Moving, didactic and unsurprising.  The film suffers from what I call the Milk syndrome, a heartfelt fealty to its subject so strong it obliterates any sense of authenticity.  Martin Luther King (David Oyelowo) is etched in marble, and marble is both beautiful and boring.  While the film is occasionally poignant, we are left with its one-dimensional hero, colorless acolytes (Coretta Scott King and everyone who works with King) and cartoonish villains (Tom Wilkinson’s LBJ and Dylan Baker’s Herbert Hoover are particularly ridiculous).

The film’s best moments come when King is not ennobled, but crafty, as when he explains to two Selma locals why he needs to elicit violent repression from the authorities for publicity purposes; King as tactician is just more interesting than King as emblem.

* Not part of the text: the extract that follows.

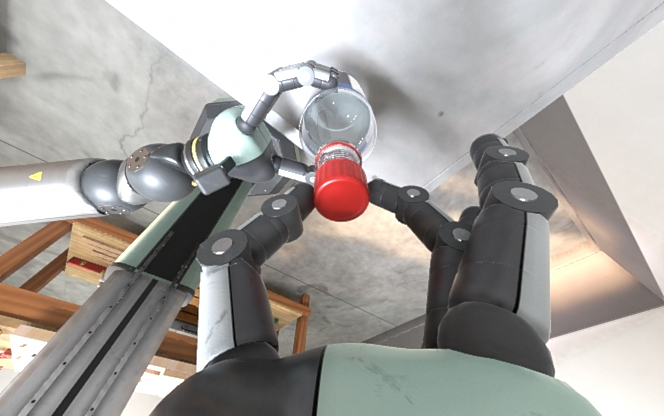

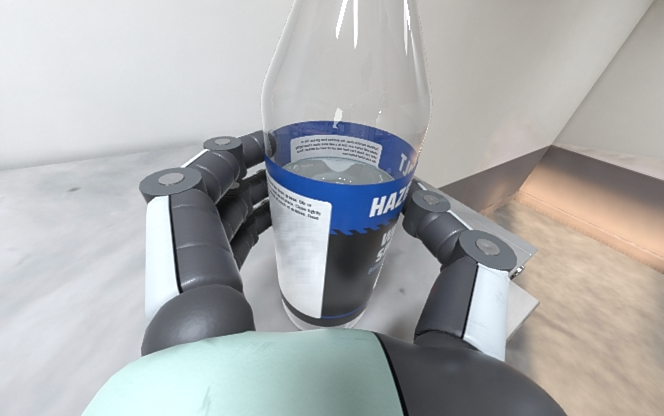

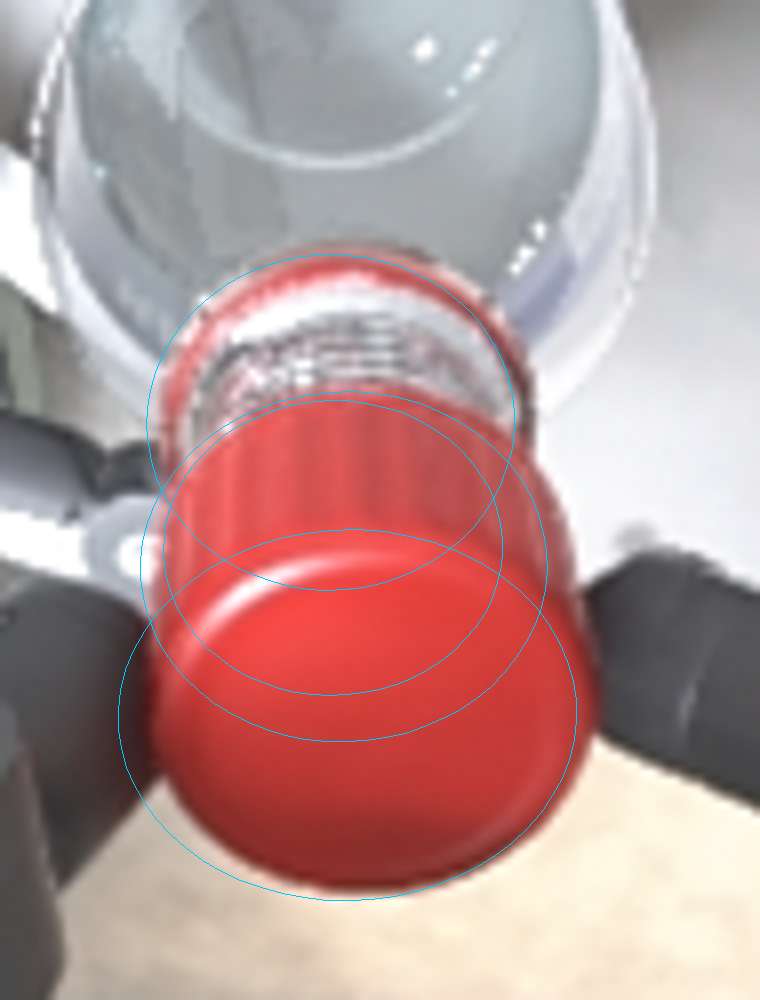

The worst moments come in quiet discussions, where the activists trade speeches littered with biblical passages and maxims like “eyes on the prize.” There are too many long sermons provided to educate an audience director-writer Ana DuVernay doesn’t trust (a conversation between Coretta and her husband about his infidelities has a reserved dignity that is otherworldly).

In a film punctuated by Oyelowo’s expert recitations of King’s actual speeches, the effect is tiresome.  The characters are in the middle of a pressure-cooker maelstrom, uncertain as to which road to take, hemmed in by any number of political and social forces, and beset by violence at any turn.  Yet, they are reduced to the roles of resolute and/or suffering nobles.  When one black man wants to go get his gun after the marchers have been brutally bloodied, he is met with a sermon on the foolhardiness of his instincts and its effect on their historic struggle.  After an ass-beating, it’s a rare man who can summon a soliloquy.

The film is beautifully photographed. Cinematographer Bradford Young (who, in A Most Violent Year, captured early 80s NYC) employs a lyrical, classic style he describes as a “period, Kodachrome-esque look.”  The effect creates memorable moments, some stunning.

But pretty isn’t enough.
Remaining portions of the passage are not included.